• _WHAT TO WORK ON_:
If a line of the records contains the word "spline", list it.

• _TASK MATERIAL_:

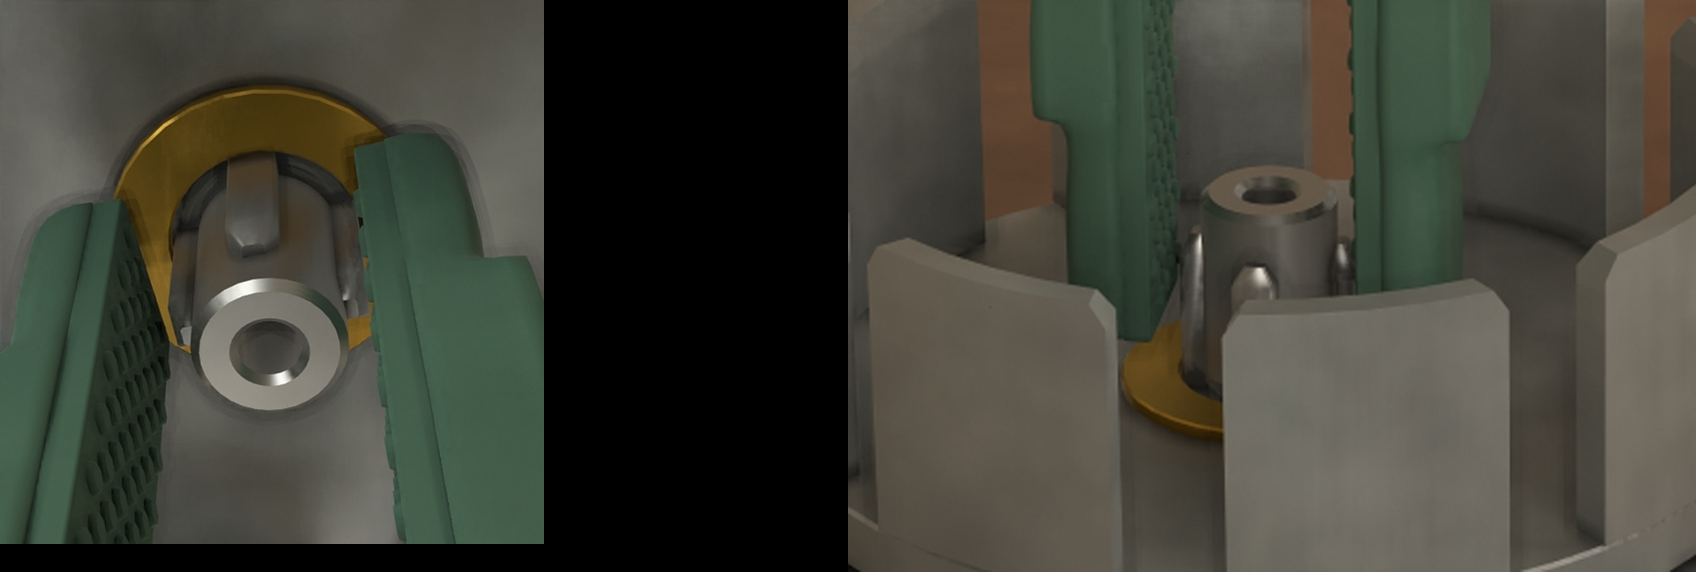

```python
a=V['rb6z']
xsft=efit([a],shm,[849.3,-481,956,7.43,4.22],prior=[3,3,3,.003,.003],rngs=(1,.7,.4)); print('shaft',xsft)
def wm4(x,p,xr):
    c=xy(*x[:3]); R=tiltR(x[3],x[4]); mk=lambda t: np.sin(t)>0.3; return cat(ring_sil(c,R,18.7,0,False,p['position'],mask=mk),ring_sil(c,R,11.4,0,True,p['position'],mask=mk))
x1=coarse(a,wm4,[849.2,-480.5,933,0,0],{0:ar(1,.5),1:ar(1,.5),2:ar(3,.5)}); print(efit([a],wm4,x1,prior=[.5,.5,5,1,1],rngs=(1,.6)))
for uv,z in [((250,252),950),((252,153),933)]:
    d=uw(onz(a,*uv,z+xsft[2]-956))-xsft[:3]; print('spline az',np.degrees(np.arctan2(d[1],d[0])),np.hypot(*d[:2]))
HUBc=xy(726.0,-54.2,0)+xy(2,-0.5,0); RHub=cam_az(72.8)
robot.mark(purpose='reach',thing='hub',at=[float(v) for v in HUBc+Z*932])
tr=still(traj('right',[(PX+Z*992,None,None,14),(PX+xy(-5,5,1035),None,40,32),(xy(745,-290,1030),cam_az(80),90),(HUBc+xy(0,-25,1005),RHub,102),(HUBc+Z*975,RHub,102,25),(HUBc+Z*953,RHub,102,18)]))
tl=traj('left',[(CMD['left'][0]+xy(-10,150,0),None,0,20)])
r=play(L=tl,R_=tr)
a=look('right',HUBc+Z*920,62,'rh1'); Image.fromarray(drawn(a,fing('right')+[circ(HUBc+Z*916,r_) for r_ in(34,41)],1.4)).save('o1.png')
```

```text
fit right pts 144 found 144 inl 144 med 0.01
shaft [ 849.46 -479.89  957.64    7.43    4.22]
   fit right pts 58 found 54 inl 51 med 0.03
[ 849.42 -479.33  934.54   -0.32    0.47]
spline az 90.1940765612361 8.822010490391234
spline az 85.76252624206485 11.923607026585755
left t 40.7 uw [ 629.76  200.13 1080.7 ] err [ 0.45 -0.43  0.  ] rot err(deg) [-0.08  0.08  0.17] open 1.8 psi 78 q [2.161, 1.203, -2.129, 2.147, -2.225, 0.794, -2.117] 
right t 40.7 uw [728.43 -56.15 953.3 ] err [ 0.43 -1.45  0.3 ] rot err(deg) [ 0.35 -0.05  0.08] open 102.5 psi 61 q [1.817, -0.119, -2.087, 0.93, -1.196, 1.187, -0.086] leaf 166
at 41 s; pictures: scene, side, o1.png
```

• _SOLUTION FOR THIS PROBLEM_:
    d=uw(onz(a,*uv,z+xsft[2]-956))-xsft[:3]; print('spline az',np.degrees(np.arctan2(d[1],d[0])),np.hypot(*d[:2]))
spline az 90.1940765612361 8.822010490391234
spline az 85.76252624206485 11.923607026585755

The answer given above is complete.